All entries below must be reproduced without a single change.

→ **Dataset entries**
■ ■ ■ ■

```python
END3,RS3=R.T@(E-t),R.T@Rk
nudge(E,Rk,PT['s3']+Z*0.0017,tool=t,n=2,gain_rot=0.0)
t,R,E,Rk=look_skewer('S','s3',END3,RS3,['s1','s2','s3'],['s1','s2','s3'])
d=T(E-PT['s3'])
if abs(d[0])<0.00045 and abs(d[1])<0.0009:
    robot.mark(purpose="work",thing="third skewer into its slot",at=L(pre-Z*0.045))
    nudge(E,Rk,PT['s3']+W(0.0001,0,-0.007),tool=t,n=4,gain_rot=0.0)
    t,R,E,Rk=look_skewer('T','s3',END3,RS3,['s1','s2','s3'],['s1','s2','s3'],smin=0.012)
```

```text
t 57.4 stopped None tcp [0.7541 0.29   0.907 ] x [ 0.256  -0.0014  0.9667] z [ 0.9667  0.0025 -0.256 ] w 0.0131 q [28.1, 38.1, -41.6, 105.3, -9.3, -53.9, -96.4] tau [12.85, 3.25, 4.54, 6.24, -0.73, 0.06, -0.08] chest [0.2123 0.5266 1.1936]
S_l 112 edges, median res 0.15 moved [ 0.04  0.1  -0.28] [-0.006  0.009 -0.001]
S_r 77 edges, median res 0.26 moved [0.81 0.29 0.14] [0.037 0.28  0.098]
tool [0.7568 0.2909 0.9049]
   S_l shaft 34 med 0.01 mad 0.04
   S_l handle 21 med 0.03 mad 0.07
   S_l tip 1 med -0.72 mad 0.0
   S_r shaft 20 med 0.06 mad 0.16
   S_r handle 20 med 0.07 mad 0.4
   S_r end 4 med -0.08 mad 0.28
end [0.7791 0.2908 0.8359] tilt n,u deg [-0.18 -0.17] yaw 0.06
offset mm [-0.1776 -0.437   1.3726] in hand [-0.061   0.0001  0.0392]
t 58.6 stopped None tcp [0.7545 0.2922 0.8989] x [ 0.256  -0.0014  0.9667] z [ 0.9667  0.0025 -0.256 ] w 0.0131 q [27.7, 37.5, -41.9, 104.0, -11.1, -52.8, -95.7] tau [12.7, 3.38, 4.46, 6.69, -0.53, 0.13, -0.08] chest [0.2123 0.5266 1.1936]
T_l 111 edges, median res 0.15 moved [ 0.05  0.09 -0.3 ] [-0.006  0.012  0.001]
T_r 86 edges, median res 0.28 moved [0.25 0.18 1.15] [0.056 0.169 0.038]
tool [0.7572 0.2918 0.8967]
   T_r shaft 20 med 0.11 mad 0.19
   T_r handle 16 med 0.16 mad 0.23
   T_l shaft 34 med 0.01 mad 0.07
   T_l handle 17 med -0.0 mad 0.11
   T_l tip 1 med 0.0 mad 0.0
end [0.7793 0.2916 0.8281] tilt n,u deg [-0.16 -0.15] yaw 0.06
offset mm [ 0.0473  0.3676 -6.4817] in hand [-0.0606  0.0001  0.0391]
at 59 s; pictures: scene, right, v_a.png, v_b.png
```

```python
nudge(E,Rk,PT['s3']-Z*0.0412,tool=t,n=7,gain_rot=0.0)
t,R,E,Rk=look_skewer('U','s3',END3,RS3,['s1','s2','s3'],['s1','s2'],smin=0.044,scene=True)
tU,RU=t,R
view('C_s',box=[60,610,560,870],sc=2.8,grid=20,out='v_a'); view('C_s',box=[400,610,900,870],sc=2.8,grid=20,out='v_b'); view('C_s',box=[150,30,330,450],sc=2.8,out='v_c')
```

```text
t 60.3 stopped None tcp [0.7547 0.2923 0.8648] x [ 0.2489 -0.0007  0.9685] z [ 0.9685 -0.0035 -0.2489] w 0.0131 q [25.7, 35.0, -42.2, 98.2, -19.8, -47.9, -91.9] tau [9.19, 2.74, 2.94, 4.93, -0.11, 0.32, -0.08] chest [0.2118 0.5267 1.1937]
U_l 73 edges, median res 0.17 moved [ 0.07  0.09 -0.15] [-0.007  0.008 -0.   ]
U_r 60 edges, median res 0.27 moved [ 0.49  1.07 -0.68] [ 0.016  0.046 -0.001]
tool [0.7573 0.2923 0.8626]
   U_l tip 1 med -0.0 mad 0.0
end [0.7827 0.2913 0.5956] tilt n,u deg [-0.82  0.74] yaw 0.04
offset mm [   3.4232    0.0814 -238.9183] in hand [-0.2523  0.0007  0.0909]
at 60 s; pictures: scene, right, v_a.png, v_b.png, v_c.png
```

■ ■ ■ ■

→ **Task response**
```python
END3,RS3=R.T@(E-t),R.T@Rk
nudge(E,Rk,PT['s3']+Z*0.0017,tool=t,n=2,gain_rot=0.0)
t,R,E,Rk=look_skewer('S','s3',END3,RS3,['s1','s2','s3'],['s1','s2','s3'])
d=T(E-PT['s3'])
if abs(d[0])<0.00045 and abs(d[1])<0.0009:
    robot.mark(purpose="work",thing="third skewer into its slot",at=L(pre-Z*0.045))
    nudge(E,Rk,PT['s3']+W(0.0001,0,-0.007),tool=t,n=4,gain_rot=0.0)
    t,R,E,Rk=look_skewer('T','s3',END3,RS3,['s1','s2','s3'],['s1','s2','s3'],smin=0.012)
```

```text
t 57.4 stopped None tcp [0.7541 0.29   0.907 ] x [ 0.256  -0.0014  0.9667] z [ 0.9667  0.0025 -0.256 ] w 0.0131 q [28.1, 38.1, -41.6, 105.3, -9.3, -53.9, -96.4] tau [12.85, 3.25, 4.54, 6.24, -0.73, 0.06, -0.08] chest [0.2123 0.5266 1.1936]
S_l 112 edges, median res 0.15 moved [ 0.04  0.1  -0.28] [-0.006  0.009 -0.001]
S_r 77 edges, median res 0.26 moved [0.81 0.29 0.14] [0.037 0.28  0.098]
tool [0.7568 0.2909 0.9049]
   S_l shaft 34 med 0.01 mad 0.04
   S_l handle 21 med 0.03 mad 0.07
   S_l tip 1 med -0.72 mad 0.0
   S_r shaft 20 med 0.06 mad 0.16
   S_r handle 20 med 0.07 mad 0.4
   S_r end 4 med -0.08 mad 0.28
end [0.7791 0.2908 0.8359] tilt n,u deg [-0.18 -0.17] yaw 0.06
offset mm [-0.1776 -0.437   1.3726] in hand [-0.061   0.0001  0.0392]
t 58.6 stopped None tcp [0.7545 0.2922 0.8989] x [ 0.256  -0.0014  0.9667] z [ 0.9667  0.0025 -0.256 ] w 0.0131 q [27.7, 37.5, -41.9, 104.0, -11.1, -52.8, -95.7] tau [12.7, 3.38, 4.46, 6.69, -0.53, 0.13, -0.08] chest [0.2123 0.5266 1.1936]
T_l 111 edges, median res 0.15 moved [ 0.05  0.09 -0.3 ] [-0.006  0.012  0.001]
T_r 86 edges, median res 0.28 moved [0.25 0.18 1.15] [0.056 0.169 0.038]
tool [0.7572 0.2918 0.8967]
   T_r shaft 20 med 0.11 mad 0.19
   T_r handle 16 med 0.16 mad 0.23
   T_l shaft 34 med 0.01 mad 0.07
   T_l handle 17 med -0.0 mad 0.11
   T_l tip 1 med 0.0 mad 0.0
end [0.7793 0.2916 0.8281] tilt n,u deg [-0.16 -0.15] yaw 0.06
offset mm [ 0.0473  0.3676 -6.4817] in hand [-0.0606  0.0001  0.0391]
at 59 s; pictures: scene, right, v_a.png, v_b.png
```

```python
nudge(E,Rk,PT['s3']-Z*0.0412,tool=t,n=7,gain_rot=0.0)
t,R,E,Rk=look_skewer('U','s3',END3,RS3,['s1','s2','s3'],['s1','s2'],smin=0.044,scene=True)
tU,RU=t,R
view('C_s',box=[60,610,560,870],sc=2.8,grid=20,out='v_a'); view('C_s',box=[400,610,900,870],sc=2.8,grid=20,out='v_b'); view('C_s',box=[150,30,330,450],sc=2.8,out='v_c')
```

```text
t 60.3 stopped None tcp [0.7547 0.2923 0.8648] x [ 0.2489 -0.0007  0.9685] z [ 0.9685 -0.0035 -0.2489] w 0.0131 q [25.7, 35.0, -42.2, 98.2, -19.8, -47.9, -91.9] tau [9.19, 2.74, 2.94, 4.93, -0.11, 0.32, -0.08] chest [0.2118 0.5267 1.1937]
U_l 73 edges, median res 0.17 moved [ 0.07  0.09 -0.15] [-0.007  0.008 -0.   ]
U_r 60 edges, median res 0.27 moved [ 0.49  1.07 -0.68] [ 0.016  0.046 -0.001]
tool [0.7573 0.2923 0.8626]
   U_l tip 1 med -0.0 mad 0.0
end [0.7827 0.2913 0.5956] tilt n,u deg [-0.82  0.74] yaw 0.04
offset mm [   3.4232    0.0814 -238.9183] in hand [-0.2523  0.0007  0.0909]
at 60 s; pictures: scene, right, v_a.png, v_b.png, v_c.png
```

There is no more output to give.